Quarterly Commentary

2Q 2022


  • Historic global inflation continued to dominate the headlines in 2Q22. Year-over-year inflation in June 2022 was 9.1%, the highest level in 41 years. The inflation we are experiencing is due to a variety of reasons including supply constraints, component shortages, government regulations, environmental policies, energy supplies, food production costs, and transportation and logistical complications.
  • Energy costs remain one of the largest contributors to inflation; the price of gasoline increased 59.9% year-over year. We have not yet seen the height of food inflation.
  • The Federal Reserve is attempting to control inflation by slowing the economy and tightening monetary policy. The Fed has begun to raise interest rates, which impacts risk assets. The interest rate yield curve has flattened and will begin to invert as the economy slows and future inflation fears abate.
  • The stronger U.S. dollar could affect corporate earnings as exports become relatively more expensive.
  • Economic growth is weakening, and the probability of a recession is increasing.
  • Geopolitical risks will persist for an extended period as the war in Ukraine does not seem to be ending anytime soon. Side effects of this atrocity are higher input costs and disruptions to global supply chains.



  • The Fund’s Institutional (NESIX) and Retail classes (NESGX) returned –26.03% and –26.13% respectively in 2Q22, underperforming the Russell 2000 Growth’s -19.25%.
  • Small cap stocks have been in a bear market since March 2021 and larger cap stocks have been weakening. We are hopeful that this correction is in the later innings; however, we have yet to experience the impacts of monetary tightening, a capitulatory market sell-off, and extreme volatility.
  • The fund’s top five performers were: Photronics Inc. (PLAB), Inogen Inc. (INGN), TTM Technologies Inc. (TTMI), Western Digital Corp. (WDC) and Alteryx Inc. (AYX).
  • The Fund’s bottom five performers were: Standard BioTools Inc (LAB), Benefitfocus Inc. (BNFT), Infinera Corp. (INFN), NLight Inc. (LASR) and Edgio Inc. (EGIO).
  • Given the fund’s under-allocation to the energy sector, we were not able to pick up on the tailwinds of surging oil prices, while also seeing further losses from an overweight in technology.

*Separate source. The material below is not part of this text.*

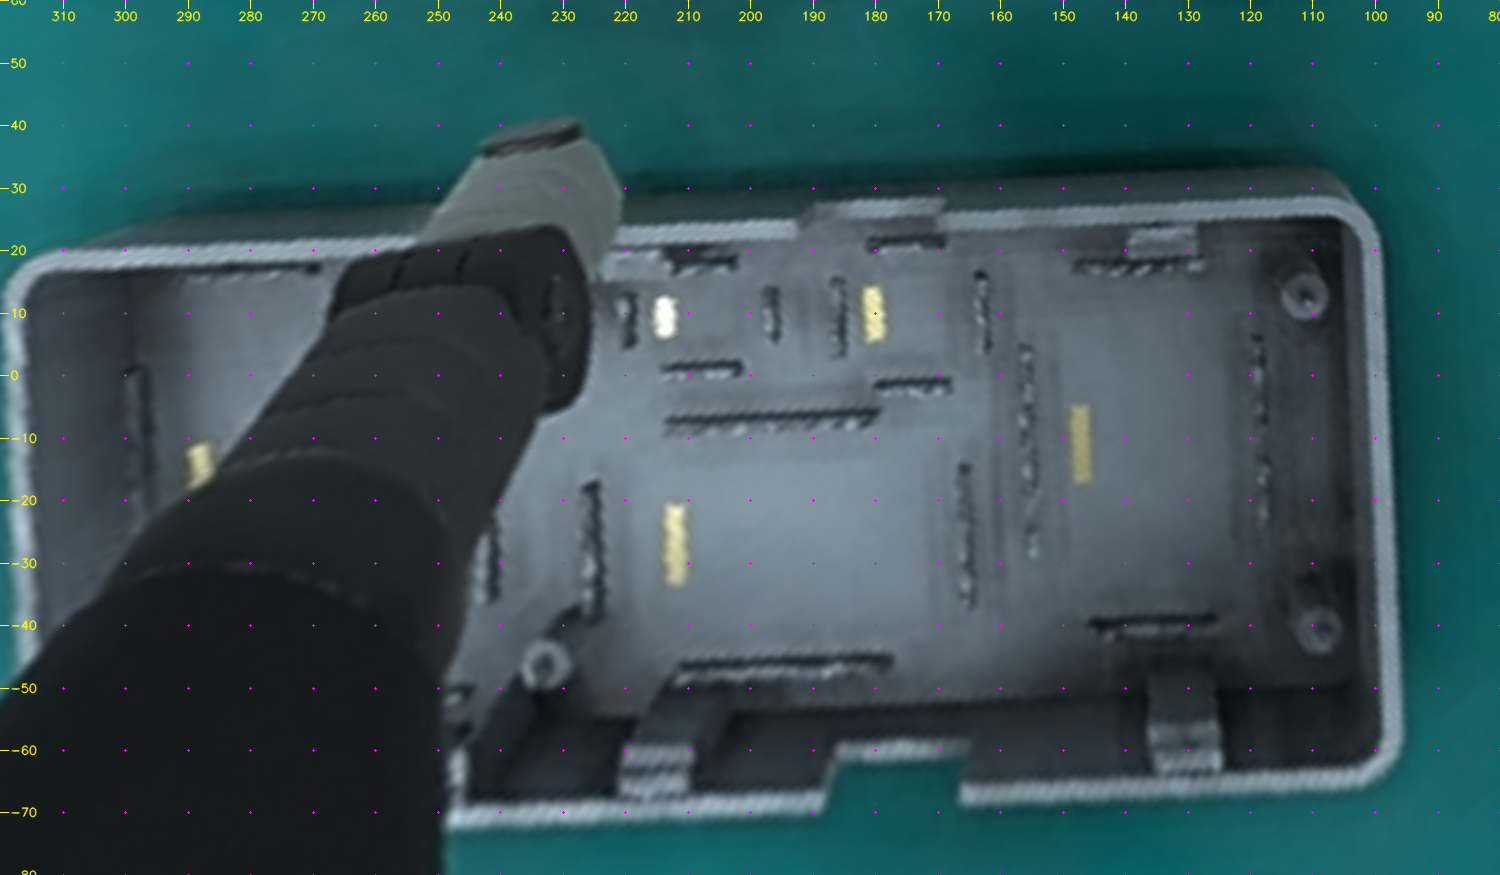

  • We expect the market selloff may overshoot to the downside and growth at reasonable prices should provide interesting entry points for long term investors to buy high-quality stocks that have good managements, strong balance sheets and earnings and cash flows. Investment patience and conviction are needed in these volatile and uncertain times.
  • Earnings season is soon to begin in July, and the impact of component shortages and overall supply chain challenges remain a significant issue for technology companies. The shutdown of Shanghai in China will have significant near-term impacts on company results.
  • Labor issues, logistical transportation, higher commodity prices and supply chain constraints have hampered earnings and forward guidance for many companies.
  • If supply chain risks can improve combined with lower energy costs, inflation may decline more rapidly than currently projected. If we do see an improvement in these inflationary pressures, it would help to alleviate the monetary actions currently contemplated by the Federal Reserve.
  • Congress needs to pass the CHIPS Act to help accelerate semiconductor development within the US. It has enormous geopolitical benefits to the nation.